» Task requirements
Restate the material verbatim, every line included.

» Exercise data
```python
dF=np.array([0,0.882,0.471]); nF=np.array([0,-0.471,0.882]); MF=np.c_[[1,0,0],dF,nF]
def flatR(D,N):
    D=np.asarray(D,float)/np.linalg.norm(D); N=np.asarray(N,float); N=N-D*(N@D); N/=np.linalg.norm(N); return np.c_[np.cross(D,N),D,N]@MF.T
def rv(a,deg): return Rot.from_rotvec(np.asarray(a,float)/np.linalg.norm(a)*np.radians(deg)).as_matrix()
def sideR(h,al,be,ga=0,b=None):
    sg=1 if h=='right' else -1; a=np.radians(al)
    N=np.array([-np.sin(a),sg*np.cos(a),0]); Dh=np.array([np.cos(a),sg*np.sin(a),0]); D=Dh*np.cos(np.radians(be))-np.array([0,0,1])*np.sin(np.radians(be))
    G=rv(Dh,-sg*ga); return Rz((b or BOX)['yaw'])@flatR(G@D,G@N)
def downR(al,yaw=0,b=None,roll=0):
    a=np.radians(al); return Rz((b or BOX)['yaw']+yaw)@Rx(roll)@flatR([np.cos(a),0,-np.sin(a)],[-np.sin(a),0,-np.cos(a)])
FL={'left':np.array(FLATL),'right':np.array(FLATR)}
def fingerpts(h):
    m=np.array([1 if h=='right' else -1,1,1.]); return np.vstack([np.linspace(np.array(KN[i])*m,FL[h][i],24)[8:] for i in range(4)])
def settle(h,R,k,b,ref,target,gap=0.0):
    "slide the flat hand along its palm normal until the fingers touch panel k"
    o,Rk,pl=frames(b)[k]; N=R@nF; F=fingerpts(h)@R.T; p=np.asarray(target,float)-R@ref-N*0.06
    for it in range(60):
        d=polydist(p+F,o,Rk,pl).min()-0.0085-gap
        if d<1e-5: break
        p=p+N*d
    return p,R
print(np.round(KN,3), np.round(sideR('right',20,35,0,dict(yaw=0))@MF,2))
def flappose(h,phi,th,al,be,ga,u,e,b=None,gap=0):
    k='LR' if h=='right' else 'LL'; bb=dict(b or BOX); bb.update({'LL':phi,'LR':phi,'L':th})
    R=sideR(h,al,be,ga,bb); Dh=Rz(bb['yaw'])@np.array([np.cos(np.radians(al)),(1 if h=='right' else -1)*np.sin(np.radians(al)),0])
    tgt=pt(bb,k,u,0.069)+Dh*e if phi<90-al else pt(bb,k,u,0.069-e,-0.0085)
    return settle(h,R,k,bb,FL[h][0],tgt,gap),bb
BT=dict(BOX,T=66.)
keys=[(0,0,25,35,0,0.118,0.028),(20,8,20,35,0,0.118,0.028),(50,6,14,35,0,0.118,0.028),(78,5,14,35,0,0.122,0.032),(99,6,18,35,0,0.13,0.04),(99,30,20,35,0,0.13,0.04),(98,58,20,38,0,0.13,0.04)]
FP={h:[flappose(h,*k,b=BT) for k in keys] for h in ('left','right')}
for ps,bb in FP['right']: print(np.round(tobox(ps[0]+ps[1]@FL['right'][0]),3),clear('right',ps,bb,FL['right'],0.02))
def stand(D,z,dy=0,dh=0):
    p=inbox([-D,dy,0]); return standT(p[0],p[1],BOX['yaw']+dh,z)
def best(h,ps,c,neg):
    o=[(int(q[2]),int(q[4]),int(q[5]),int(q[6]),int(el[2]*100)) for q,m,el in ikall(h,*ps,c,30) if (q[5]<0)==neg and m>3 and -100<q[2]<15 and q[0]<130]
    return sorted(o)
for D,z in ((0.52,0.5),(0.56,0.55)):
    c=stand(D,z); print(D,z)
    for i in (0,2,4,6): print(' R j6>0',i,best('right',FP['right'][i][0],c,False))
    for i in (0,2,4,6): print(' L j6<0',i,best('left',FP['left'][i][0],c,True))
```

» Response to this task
```python
dF=np.array([0,0.882,0.471]); nF=np.array([0,-0.471,0.882]); MF=np.c_[[1,0,0],dF,nF]
def flatR(D,N):
    D=np.asarray(D,float)/np.linalg.norm(D); N=np.asarray(N,float); N=N-D*(N@D); N/=np.linalg.norm(N); return np.c_[np.cross(D,N),D,N]@MF.T
def rv(a,deg): return Rot.from_rotvec(np.asarray(a,float)/np.linalg.norm(a)*np.radians(deg)).as_matrix()
def sideR(h,al,be,ga=0,b=None):
    sg=1 if h=='right' else -1; a=np.radians(al)
    N=np.array([-np.sin(a),sg*np.cos(a),0]); Dh=np.array([np.cos(a),sg*np.sin(a),0]); D=Dh*np.cos(np.radians(be))-np.array([0,0,1])*np.sin(np.radians(be))
    G=rv(Dh,-sg*ga); return Rz((b or BOX)['yaw'])@flatR(G@D,G@N)
def downR(al,yaw=0,b=None,roll=0):
    a=np.radians(al); return Rz((b or BOX)['yaw']+yaw)@Rx(roll)@flatR([np.cos(a),0,-np.sin(a)],[-np.sin(a),0,-np.cos(a)])
FL={'left':np.array(FLATL),'right':np.array(FLATR)}
def fingerpts(h):
    m=np.array([1 if h=='right' else -1,1,1.]); return np.vstack([np.linspace(np.array(KN[i])*m,FL[h][i],24)[8:] for i in range(4)])
def settle(h,R,k,b,ref,target,gap=0.0):
    "slide the flat hand along its palm normal until the fingers touch panel k"
    o,Rk,pl=frames(b)[k]; N=R@nF; F=fingerpts(h)@R.T; p=np.asarray(target,float)-R@ref-N*0.06
    for it in range(60):
        d=polydist(p+F,o,Rk,pl).min()-0.0085-gap
        if d<1e-5: break
        p=p+N*d
    return p,R
print(np.round(KN,3), np.round(sideR('right',20,35,0,dict(yaw=0))@MF,2))
def flappose(h,phi,th,al,be,ga,u,e,b=None,gap=0):
    k='LR' if h=='right' else 'LL'; bb=dict(b or BOX); bb.update({'LL':phi,'LR':phi,'L':th})
    R=sideR(h,al,be,ga,bb); Dh=Rz(bb['yaw'])@np.array([np.cos(np.radians(al)),(1 if h=='right' else -1)*np.sin(np.radians(al)),0])
    tgt=pt(bb,k,u,0.069)+Dh*e if phi<90-al else pt(bb,k,u,0.069-e,-0.0085)
    return settle(h,R,k,bb,FL[h][0],tgt,gap),bb
BT=dict(BOX,T=66.)
keys=[(0,0,25,35,0,0.118,0.028),(20,8,20,35,0,0.118,0.028),(50,6,14,35,0,0.118,0.028),(78,5,14,35,0,0.122,0.032),(99,6,18,35,0,0.13,0.04),(99,30,20,35,0,0.13,0.04),(98,58,20,38,0,0.13,0.04)]
FP={h:[flappose(h,*k,b=BT) for k in keys] for h in ('left','right')}
for ps,bb in FP['right']: print(np.round(tobox(ps[0]+ps[1]@FL['right'][0]),3),clear('right',ps,bb,FL['right'],0.02))
def stand(D,z,dy=0,dh=0):
    p=inbox([-D,dy,0]); return standT(p[0],p[1],BOX['yaw']+dh,z)
def best(h,ps,c,neg):
    o=[(int(q[2]),int(q[4]),int(q[5]),int(q[6]),int(el[2]*100)) for q,m,el in ikall(h,*ps,c,30) if (q[5]<0)==neg and m>3 and -100<q[2]<15 and q[0]<130]
    return sorted(o)
for D,z in ((0.52,0.5),(0.56,0.55)):
    c=stand(D,z); print(D,z)
    for i in (0,2,4,6): print(' R j6>0',i,best('right',FP['right'][i][0],c,False))
    for i in (0,2,4,6): print(' L j6<0',i,best('left',FP['left'][i][0],c,True))
```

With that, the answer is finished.